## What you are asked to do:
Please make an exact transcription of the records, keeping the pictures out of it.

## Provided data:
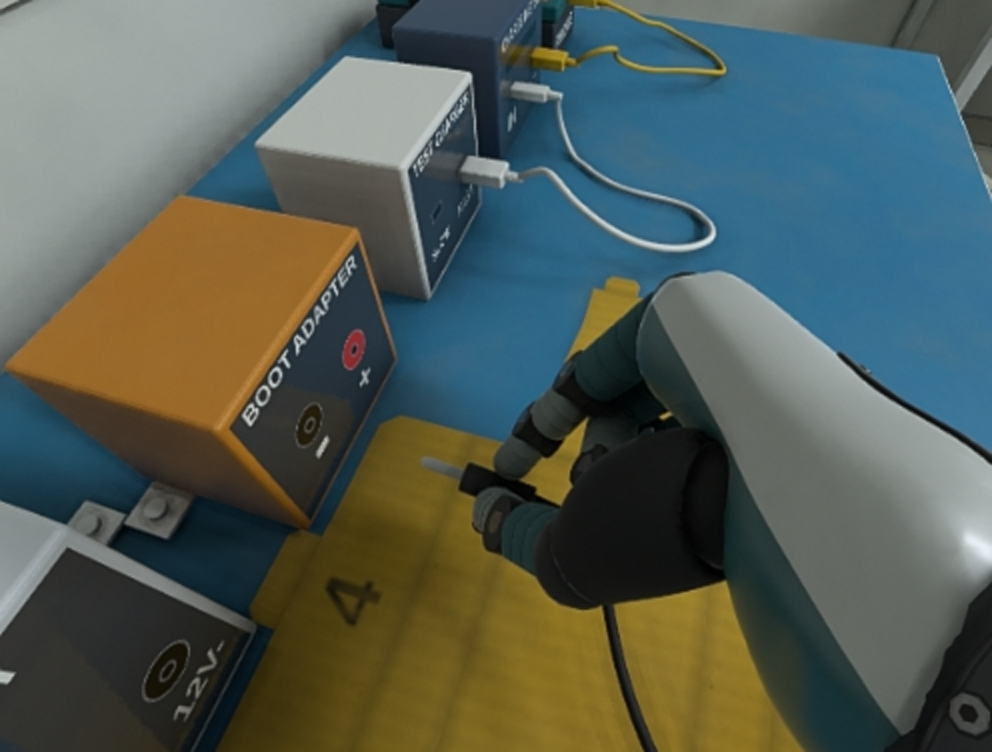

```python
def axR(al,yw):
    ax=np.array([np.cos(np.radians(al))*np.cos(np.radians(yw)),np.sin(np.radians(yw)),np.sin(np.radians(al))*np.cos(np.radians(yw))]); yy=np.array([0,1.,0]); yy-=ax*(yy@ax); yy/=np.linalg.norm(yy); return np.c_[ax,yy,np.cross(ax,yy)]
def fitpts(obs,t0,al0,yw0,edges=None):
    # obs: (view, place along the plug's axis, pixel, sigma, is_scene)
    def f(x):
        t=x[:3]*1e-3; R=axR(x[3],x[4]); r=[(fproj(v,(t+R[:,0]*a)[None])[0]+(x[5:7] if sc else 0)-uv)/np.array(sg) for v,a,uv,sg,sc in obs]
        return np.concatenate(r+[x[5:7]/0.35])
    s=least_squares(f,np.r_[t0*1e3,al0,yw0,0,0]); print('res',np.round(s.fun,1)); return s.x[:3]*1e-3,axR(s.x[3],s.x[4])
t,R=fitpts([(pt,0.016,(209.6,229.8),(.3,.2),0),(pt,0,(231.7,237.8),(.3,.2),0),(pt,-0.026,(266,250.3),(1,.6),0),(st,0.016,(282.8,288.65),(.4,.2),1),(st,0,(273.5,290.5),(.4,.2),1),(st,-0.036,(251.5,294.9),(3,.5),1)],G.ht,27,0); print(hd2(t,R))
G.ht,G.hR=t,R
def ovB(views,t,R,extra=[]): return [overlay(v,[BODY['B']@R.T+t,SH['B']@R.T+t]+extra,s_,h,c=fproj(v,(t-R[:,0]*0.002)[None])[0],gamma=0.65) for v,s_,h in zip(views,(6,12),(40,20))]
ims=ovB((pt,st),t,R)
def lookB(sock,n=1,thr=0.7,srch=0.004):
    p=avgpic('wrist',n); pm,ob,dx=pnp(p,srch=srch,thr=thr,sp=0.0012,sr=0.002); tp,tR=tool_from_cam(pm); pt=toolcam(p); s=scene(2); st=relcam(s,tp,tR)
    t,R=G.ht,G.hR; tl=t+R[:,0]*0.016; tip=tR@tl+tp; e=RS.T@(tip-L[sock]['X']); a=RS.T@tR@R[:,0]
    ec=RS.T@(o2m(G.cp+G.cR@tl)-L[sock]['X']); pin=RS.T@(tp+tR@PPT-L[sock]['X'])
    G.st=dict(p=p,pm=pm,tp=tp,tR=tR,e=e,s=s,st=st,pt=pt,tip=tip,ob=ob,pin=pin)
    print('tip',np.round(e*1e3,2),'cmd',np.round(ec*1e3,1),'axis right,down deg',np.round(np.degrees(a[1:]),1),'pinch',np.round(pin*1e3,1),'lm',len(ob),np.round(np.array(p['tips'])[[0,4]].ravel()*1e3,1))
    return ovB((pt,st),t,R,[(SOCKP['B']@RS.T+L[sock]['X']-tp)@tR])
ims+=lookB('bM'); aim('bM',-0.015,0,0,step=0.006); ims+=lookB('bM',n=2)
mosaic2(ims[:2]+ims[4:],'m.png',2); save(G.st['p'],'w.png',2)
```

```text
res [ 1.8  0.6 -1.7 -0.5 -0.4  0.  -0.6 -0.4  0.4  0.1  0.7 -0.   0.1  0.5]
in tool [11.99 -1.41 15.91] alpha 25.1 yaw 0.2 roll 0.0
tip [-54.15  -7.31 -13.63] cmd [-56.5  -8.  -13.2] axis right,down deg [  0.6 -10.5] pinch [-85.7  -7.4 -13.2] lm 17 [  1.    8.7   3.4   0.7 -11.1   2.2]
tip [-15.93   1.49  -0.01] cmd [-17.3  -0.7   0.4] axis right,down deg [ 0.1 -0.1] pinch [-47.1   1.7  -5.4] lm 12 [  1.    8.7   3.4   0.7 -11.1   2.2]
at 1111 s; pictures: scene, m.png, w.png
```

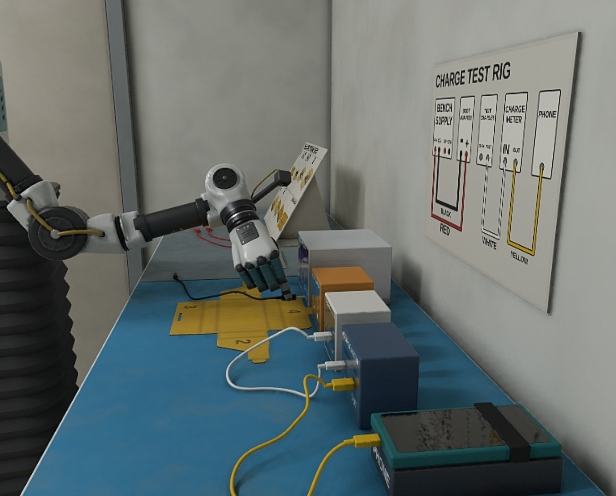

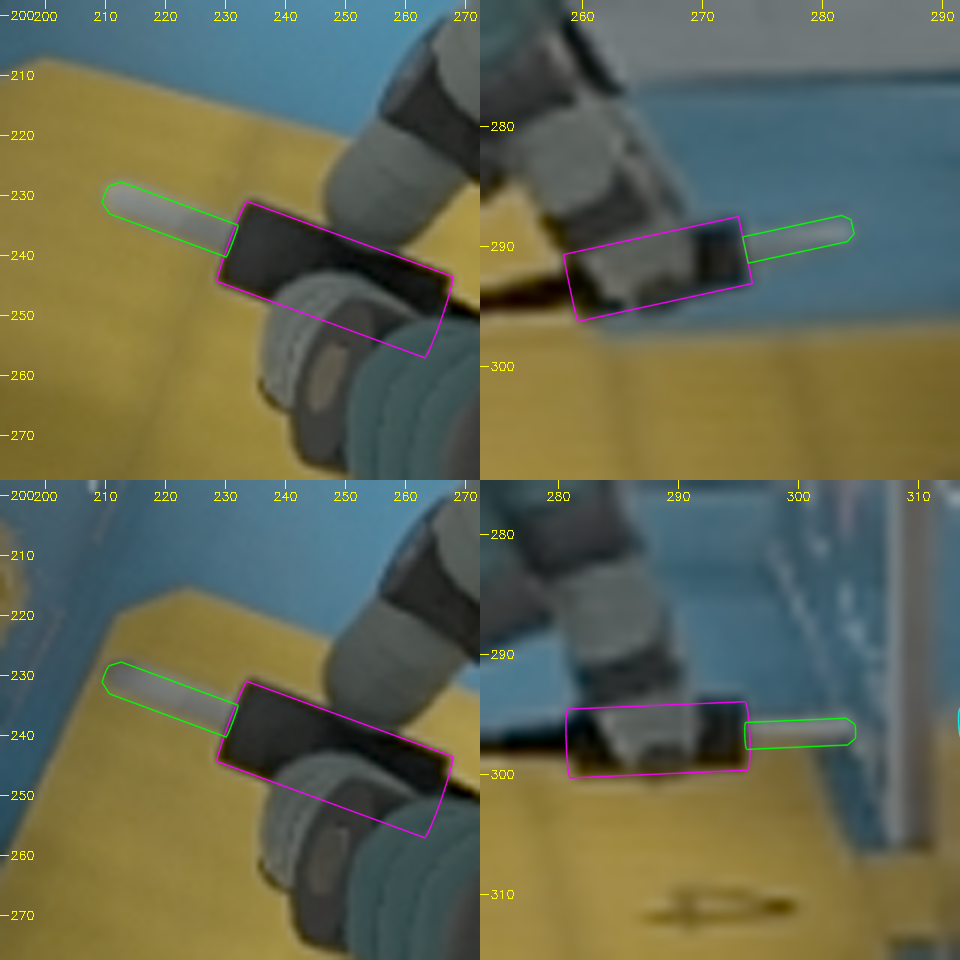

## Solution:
```python
def axR(al,yw):
    ax=np.array([np.cos(np.radians(al))*np.cos(np.radians(yw)),np.sin(np.radians(yw)),np.sin(np.radians(al))*np.cos(np.radians(yw))]); yy=np.array([0,1.,0]); yy-=ax*(yy@ax); yy/=np.linalg.norm(yy); return np.c_[ax,yy,np.cross(ax,yy)]
def fitpts(obs,t0,al0,yw0,edges=None):
    # obs: (view, place along the plug's axis, pixel, sigma, is_scene)
    def f(x):
        t=x[:3]*1e-3; R=axR(x[3],x[4]); r=[(fproj(v,(t+R[:,0]*a)[None])[0]+(x[5:7] if sc else 0)-uv)/np.array(sg) for v,a,uv,sg,sc in obs]
        return np.concatenate(r+[x[5:7]/0.35])
    s=least_squares(f,np.r_[t0*1e3,al0,yw0,0,0]); print('res',np.round(s.fun,1)); return s.x[:3]*1e-3,axR(s.x[3],s.x[4])
t,R=fitpts([(pt,0.016,(209.6,229.8),(.3,.2),0),(pt,0,(231.7,237.8),(.3,.2),0),(pt,-0.026,(266,250.3),(1,.6),0),(st,0.016,(282.8,288.65),(.4,.2),1),(st,0,(273.5,290.5),(.4,.2),1),(st,-0.036,(251.5,294.9),(3,.5),1)],G.ht,27,0); print(hd2(t,R))
G.ht,G.hR=t,R
def ovB(views,t,R,extra=[]): return [overlay(v,[BODY['B']@R.T+t,SH['B']@R.T+t]+extra,s_,h,c=fproj(v,(t-R[:,0]*0.002)[None])[0],gamma=0.65) for v,s_,h in zip(views,(6,12),(40,20))]
ims=ovB((pt,st),t,R)
def lookB(sock,n=1,thr=0.7,srch=0.004):
    p=avgpic('wrist',n); pm,ob,dx=pnp(p,srch=srch,thr=thr,sp=0.0012,sr=0.002); tp,tR=tool_from_cam(pm); pt=toolcam(p); s=scene(2); st=relcam(s,tp,tR)
    t,R=G.ht,G.hR; tl=t+R[:,0]*0.016; tip=tR@tl+tp; e=RS.T@(tip-L[sock]['X']); a=RS.T@tR@R[:,0]
    ec=RS.T@(o2m(G.cp+G.cR@tl)-L[sock]['X']); pin=RS.T@(tp+tR@PPT-L[sock]['X'])
    G.st=dict(p=p,pm=pm,tp=tp,tR=tR,e=e,s=s,st=st,pt=pt,tip=tip,ob=ob,pin=pin)
    print('tip',np.round(e*1e3,2),'cmd',np.round(ec*1e3,1),'axis right,down deg',np.round(np.degrees(a[1:]),1),'pinch',np.round(pin*1e3,1),'lm',len(ob),np.round(np.array(p['tips'])[[0,4]].ravel()*1e3,1))
    return ovB((pt,st),t,R,[(SOCKP['B']@RS.T+L[sock]['X']-tp)@tR])
ims+=lookB('bM'); aim('bM',-0.015,0,0,step=0.006); ims+=lookB('bM',n=2)
mosaic2(ims[:2]+ims[4:],'m.png',2); save(G.st['p'],'w.png',2)
```

```text
res [ 1.8  0.6 -1.7 -0.5 -0.4  0.  -0.6 -0.4  0.4  0.1  0.7 -0.   0.1  0.5]
in tool [11.99 -1.41 15.91] alpha 25.1 yaw 0.2 roll 0.0
tip [-54.15  -7.31 -13.63] cmd [-56.5  -8.  -13.2] axis right,down deg [  0.6 -10.5] pinch [-85.7  -7.4 -13.2] lm 17 [  1.    8.7   3.4   0.7 -11.1   2.2]
tip [-15.93   1.49  -0.01] cmd [-17.3  -0.7   0.4] axis right,down deg [ 0.1 -0.1] pinch [-47.1   1.7  -5.4] lm 12 [  1.    8.7   3.4   0.7 -11.1   2.2]
at 1111 s; pictures: scene, m.png, w.png
```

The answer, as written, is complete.